All runners began at 5:00am and the first male runner arrived at our station at 6:07pm. He had been on the trail for just over 13 hours and looked better than I do after a five mile run. I should also mention that his name is Kilian Jornet and that he broke the record for running up and down Mt. Kilimanjaro (19,540′) in Africa last year. He did it in 7 hours and 14 minutes. It will take us eight days. Check out Kilian Jornet’s Kilimanjaro Run on YouTube. Those who knew the story of Kilian Jornet were a little star-struck when the Spaniard came running into our aid station. He was completely relaxed and very engaging with all of the volunteers. At that point, he held a four minute lead over the second place runner, the exact gap between them at the finish line 15 miles later.

The majority of runners arrived in the middle of the night after they’d already been running for 20+ hours. We witnessed runners in various states of physical distress but we were prepared for all of them, even though it meant staying up all night.

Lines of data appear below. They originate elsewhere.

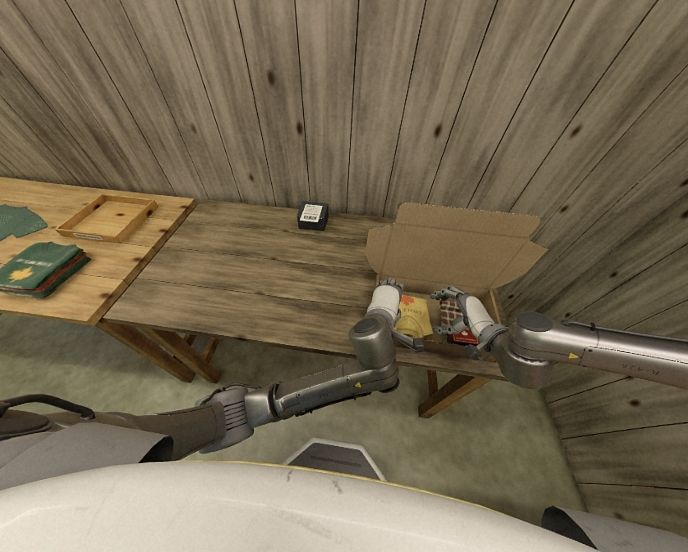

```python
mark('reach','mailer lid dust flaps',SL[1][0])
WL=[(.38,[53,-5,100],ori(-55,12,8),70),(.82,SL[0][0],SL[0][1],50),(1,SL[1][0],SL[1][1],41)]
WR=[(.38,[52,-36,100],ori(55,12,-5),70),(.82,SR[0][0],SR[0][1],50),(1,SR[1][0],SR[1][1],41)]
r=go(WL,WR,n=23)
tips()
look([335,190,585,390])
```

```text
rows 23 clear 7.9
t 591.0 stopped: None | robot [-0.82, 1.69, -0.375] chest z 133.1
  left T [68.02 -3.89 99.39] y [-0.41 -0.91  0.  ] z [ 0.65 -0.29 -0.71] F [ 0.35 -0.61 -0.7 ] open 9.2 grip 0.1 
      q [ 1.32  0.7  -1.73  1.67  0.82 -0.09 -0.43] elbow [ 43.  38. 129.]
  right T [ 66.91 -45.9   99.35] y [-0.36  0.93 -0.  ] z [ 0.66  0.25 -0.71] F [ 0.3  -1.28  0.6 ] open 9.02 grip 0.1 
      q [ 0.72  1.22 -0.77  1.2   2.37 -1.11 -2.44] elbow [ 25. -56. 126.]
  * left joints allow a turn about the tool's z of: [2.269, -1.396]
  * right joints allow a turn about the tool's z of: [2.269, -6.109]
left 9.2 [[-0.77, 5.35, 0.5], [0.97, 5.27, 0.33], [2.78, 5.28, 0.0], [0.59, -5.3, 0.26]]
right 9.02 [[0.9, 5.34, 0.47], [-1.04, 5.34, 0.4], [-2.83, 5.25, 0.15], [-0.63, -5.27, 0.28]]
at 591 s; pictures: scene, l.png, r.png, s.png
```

A normal person would have taken all of this in and wondered why in the world anybody would ever voluntarily put their body through such an ordeal. I can tell you why. Crazy people hang out with crazy people and none of them know that they’re crazy. They all think that paying a race organizer for the privilege of inflicting pain on your body is a perfectly normal thing to do. Proof? The conversation on the drive home went like this. “I would love to do that”. “Me too”. This is how the crazy talk starts.

The Dog

I walked the dog this morning, something that I get to do every once in a while. He normally walks with his Mom but today he got me as the “you’re not HER but you’ll do all right” substitute. Yes, he’s a DOG but he can make it rain guilt and shame with a look. The dog is over 108 years old in human years, can barely put any weight on his front legs, his back legs sway like a drunk wandering down Main Street, and his breathing is so labored from the exhausting task of waking up that you’d think he’d snuck out, run five miles, and returned home just before your alarm clock went off. Yet, none of this keeps him from his duty of following you around in the morning until you relent and break out the leash. Just the sight of it sends him into a child-like frenzy of skipping and hopping on 108-year-old legs that don’t understand why the brain is acting like a seven-year-old.

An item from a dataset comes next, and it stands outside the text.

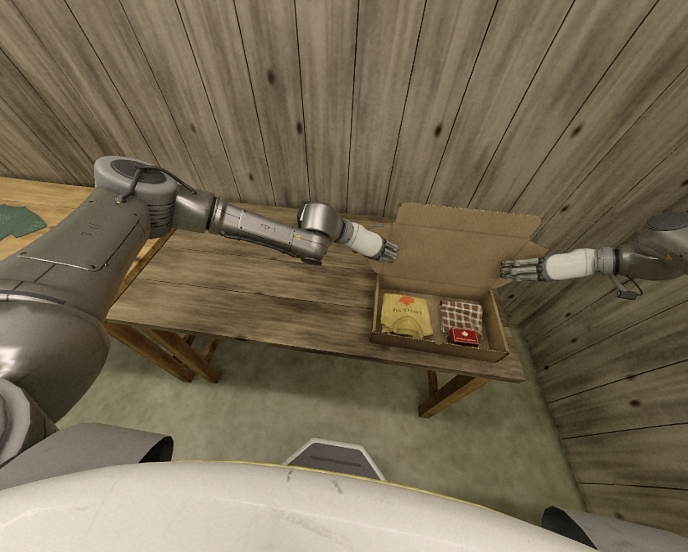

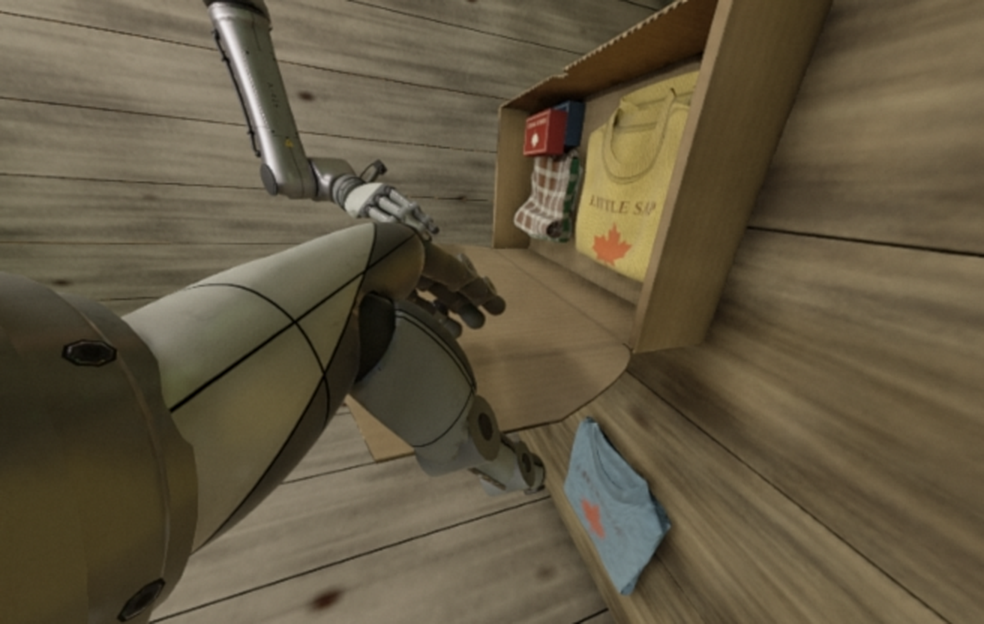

So, off we went in the 5am breaking dawn, hobbling down the street, stopping to smell every tree, shrub, and weed. As I stood watching him investigate every fence post, light pole, street sign pole, and every rockpile over the course of less than 1/4 mile, I realized that these were all “stops” on the Urine Marking Highway that he would have blown past when he was more able-bodied. Now, after years of racing to get to the Holy Grail of Leg Hiking, across a four-lane road that he’s not fast enough to clear before the crosswalk signal expires, he’s discovered an entire frontier of new sights and smells.

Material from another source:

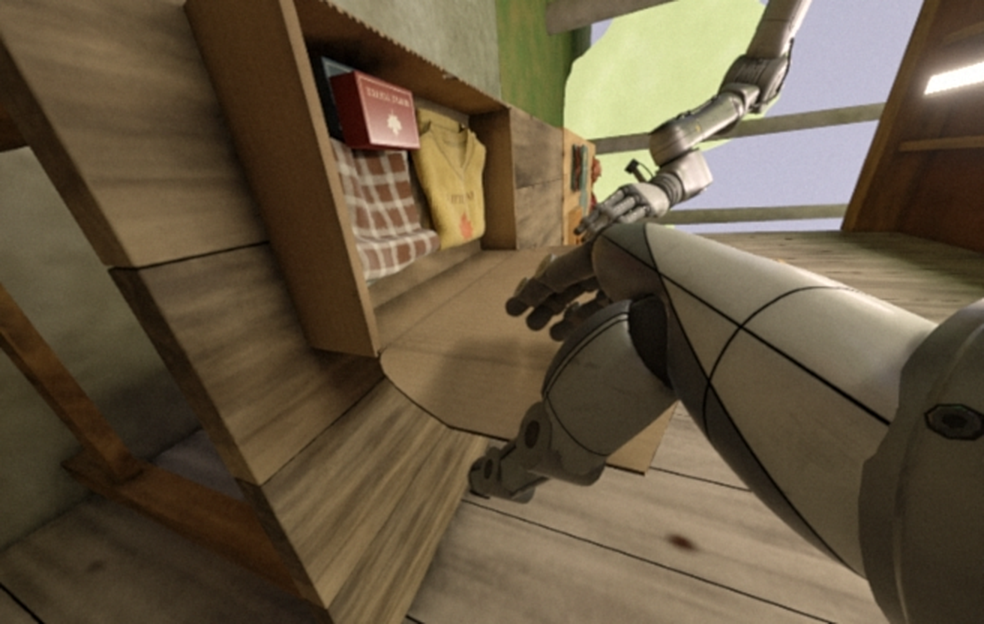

There was a lesson learned in this. First, old dogs can teach people new tricks. And when we’re 108 and can’t cross the street anymore, there will still be new sights and smells to discover. How cool is that?

The Great Escape

Brother-in-law Bob came to town for a day of hiking, eating pizza, and drinking beer. We took him out to Lake Chabot, where we hiked six or so miles. After stopping in one of the campgrounds to eat some Togos sandwiches, we did a little bit of butt model auditioning.

This was a twist on THE PLAHHHHHHHHN. Stretching the glutes and hamstrings and sending a message. This ass is NOT going to get kicked on Mt. Whitney.